Russell finished sixth in Saturday's qualifying at Monza, having been outpaced by teammate Lewis Hamilton in fifth and missing out on pole by 1.3 seconds.
But grid penalties for Hamilton, Ferrari's Carlos Sainz and Red Bull duo Max Verstappen and Sergio Perez ahead mean Russell will be promoted to second alongside poleman Charles Leclerc.
The Briton feels this starting position wasn't warranted by his pace in qualifying having been unable to "get the car in that sweet spot" as the W13's inconsistency is once again plaguing Mercedes' weekend.
"We don't deserve to be starting P2 after today's performance," Russell said.
"It was again a frustrating session because we can't seem to get the car in that sweet spot.
"FP1 the car felt great, in FP2, FP3 substantially worse. In Q1, the car felt great, [we were] a few tenths off Ferrari. Q2 was worse, Q3 was worse.

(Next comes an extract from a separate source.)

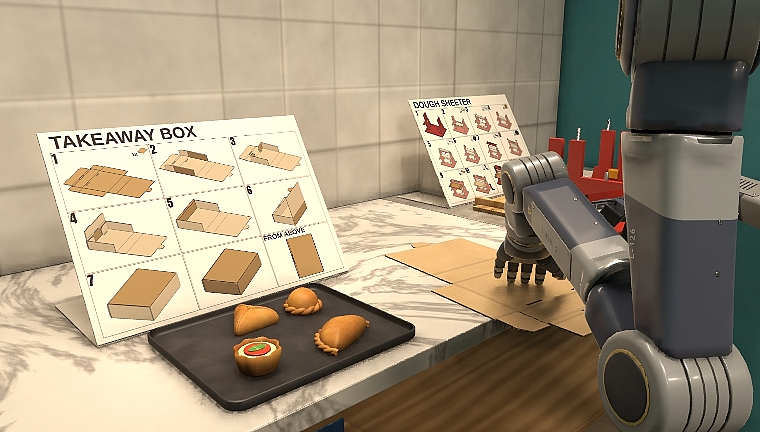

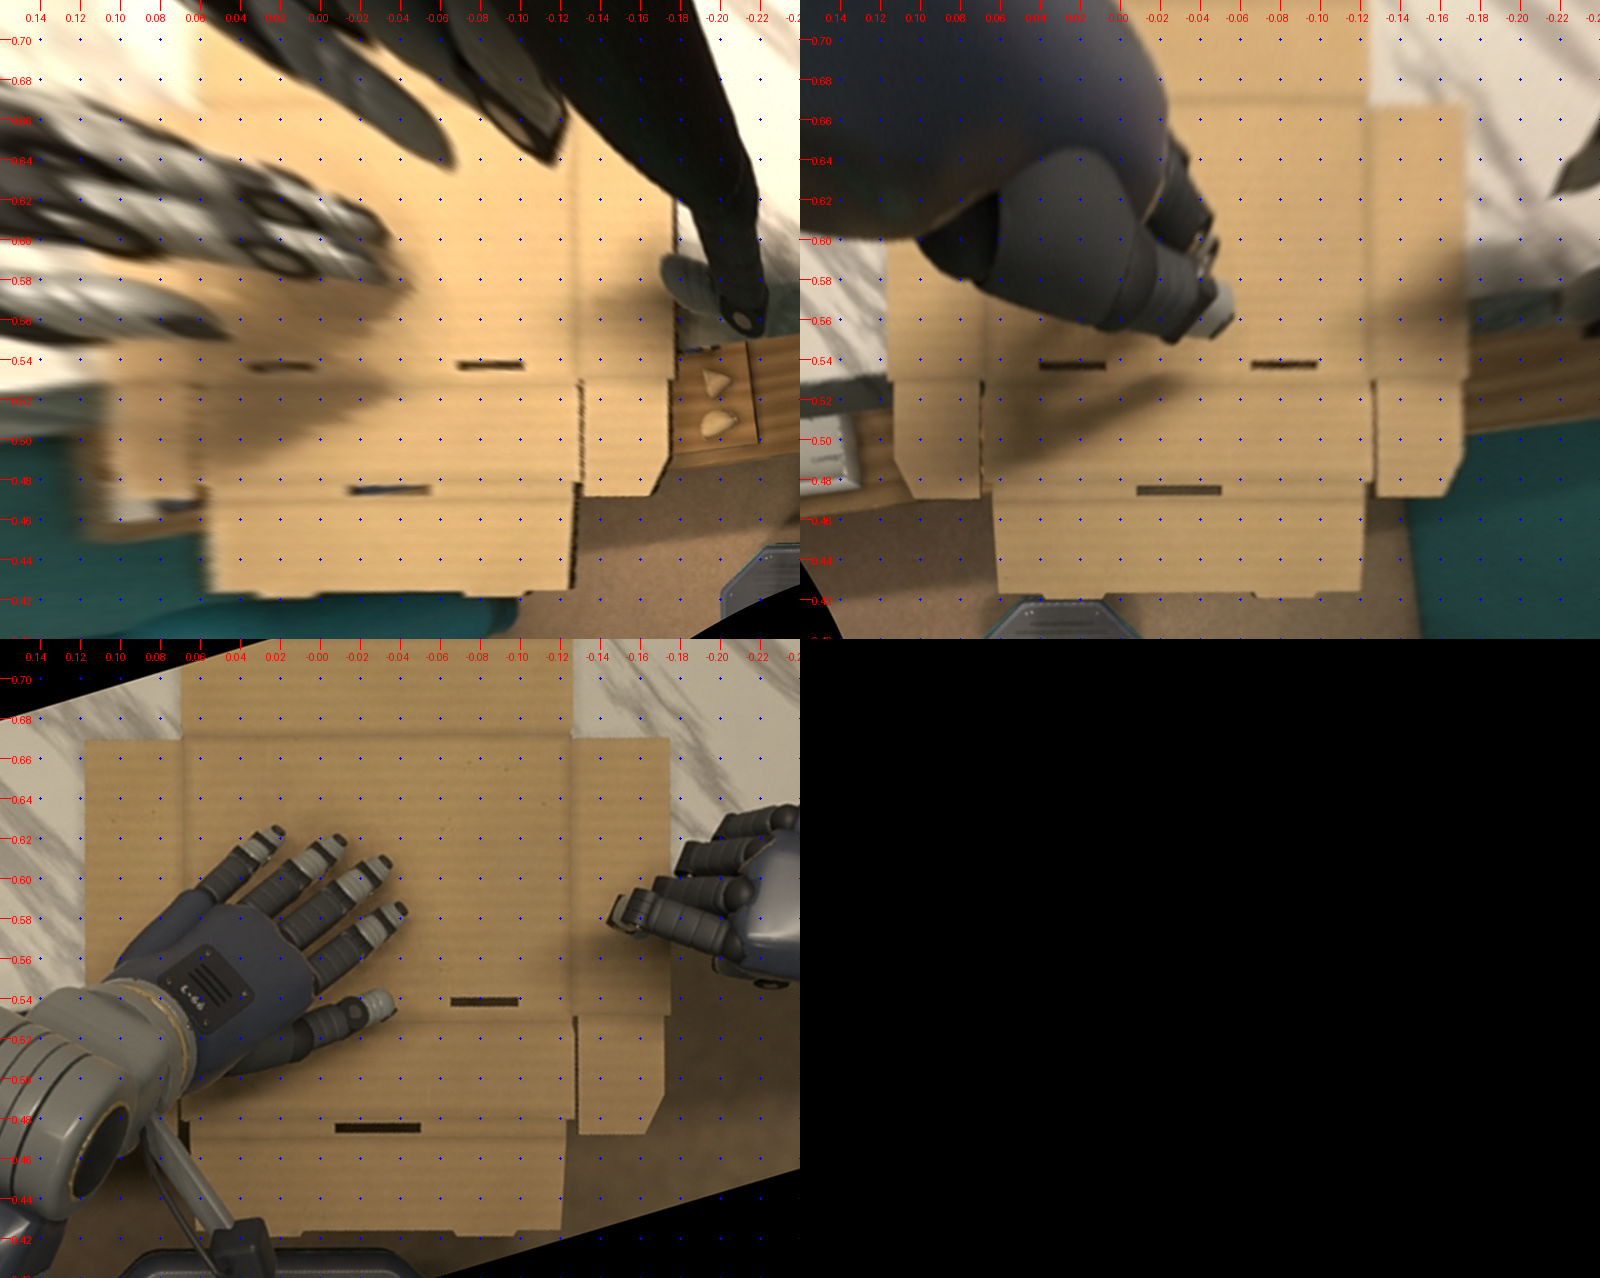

"But ultimately that's been a theme this season. Lining up P2 we'll have a faster race car, probably not fast enough to battle with Max, potentially [we can fight] Charles."
The changing behaviour of the car between sessions has stumped both Russell and Mercedes, and finds it "disappointing" that no fix has been found this late into the season.
Russell says Mercedes is in a "no man's land" in terms of qualifying performance, but feels the car is fast enough in race trim to fight for the podium at Monza.
"I'd love to tell you," he responded when asked if set-up tweaks were causing his issues.
"We've got the best engineers in the business working day and night to understand why our performance is fluctuating so much 15 races in and we still don't have a grasp as to why that is.
"So, that is a bit disappointing.
"We are in no man's land on a Saturday in terms of performance because we're so far behind the front two and a little bit ahead of the midfield. At least we have a fast race car."